Dimensions
147 x 174 x 15mm
Jacko Moran joins the army at seventeen, with a baptism of fire at Gallipoli. Jacko tells his story of the war in a terse direct way that pulls no punches, from his first days in the Flanders trenches, in 1916, to the last great German offensive in 1918. It's all there: not so much the major battles, but the minutiae of trench life, the corpses, the stink, the black humour. The comradeship.
His soldier mates who become his "band of brothers". He feels wanted and even secure in the trenches because he is valued, doing something he is good at. Knowing also that when the war ends, so will this part of his life - and that there is nothing in peacetime to replace it.
Jacko is semi-literate, a tough street-lout with bad memories of an alcoholic, abusive father and a slum background. In war, though, his gutter-fighting skills become of use. He becomes first a corporal, then a sergeant. He wins the VC for a bloody little action, storming machine-gun nests. A born fighter, Jacko uses the memories of his abusive father to drive him.

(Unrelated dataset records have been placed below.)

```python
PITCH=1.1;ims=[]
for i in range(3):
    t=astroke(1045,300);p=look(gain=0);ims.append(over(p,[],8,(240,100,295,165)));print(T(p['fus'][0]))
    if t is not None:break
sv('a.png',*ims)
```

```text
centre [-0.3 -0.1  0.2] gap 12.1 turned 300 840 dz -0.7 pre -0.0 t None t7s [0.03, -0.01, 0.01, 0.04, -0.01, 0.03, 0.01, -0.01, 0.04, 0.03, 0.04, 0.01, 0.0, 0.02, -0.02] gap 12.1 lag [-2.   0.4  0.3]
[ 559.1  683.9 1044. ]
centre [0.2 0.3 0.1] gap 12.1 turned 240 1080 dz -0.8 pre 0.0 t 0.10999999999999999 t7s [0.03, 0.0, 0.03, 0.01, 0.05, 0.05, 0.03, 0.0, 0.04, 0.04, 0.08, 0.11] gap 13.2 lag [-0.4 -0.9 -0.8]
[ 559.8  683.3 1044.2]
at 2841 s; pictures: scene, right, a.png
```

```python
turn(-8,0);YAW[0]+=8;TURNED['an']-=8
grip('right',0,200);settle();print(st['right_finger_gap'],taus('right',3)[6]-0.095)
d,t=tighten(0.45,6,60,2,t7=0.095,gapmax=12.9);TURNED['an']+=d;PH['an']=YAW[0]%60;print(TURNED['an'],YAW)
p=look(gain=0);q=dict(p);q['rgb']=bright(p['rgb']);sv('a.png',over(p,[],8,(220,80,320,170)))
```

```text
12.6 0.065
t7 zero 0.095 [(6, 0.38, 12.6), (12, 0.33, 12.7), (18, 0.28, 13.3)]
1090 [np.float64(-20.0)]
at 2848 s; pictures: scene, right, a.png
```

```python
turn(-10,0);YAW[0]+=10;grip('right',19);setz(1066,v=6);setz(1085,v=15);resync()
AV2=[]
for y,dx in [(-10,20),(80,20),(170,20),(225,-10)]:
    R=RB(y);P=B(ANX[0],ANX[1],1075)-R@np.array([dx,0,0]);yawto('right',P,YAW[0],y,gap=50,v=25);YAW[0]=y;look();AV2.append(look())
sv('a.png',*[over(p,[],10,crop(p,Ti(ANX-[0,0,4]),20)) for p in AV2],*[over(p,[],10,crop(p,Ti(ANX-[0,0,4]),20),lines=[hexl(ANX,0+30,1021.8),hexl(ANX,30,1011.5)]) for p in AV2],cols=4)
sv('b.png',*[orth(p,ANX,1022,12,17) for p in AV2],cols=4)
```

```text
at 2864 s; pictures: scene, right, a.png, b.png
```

Wounded, he meets a nurse he knew in Egypt and they have a brief affair. Although from a good middle-class background, Jessica Collingwood is like him. Wanting freedom from the social strictures of society, enjoying self-worth as a good nurse, aware that society will try and slot her back into a submissive "woman's" place when the war is over. Peacetime society will have no use for either of them.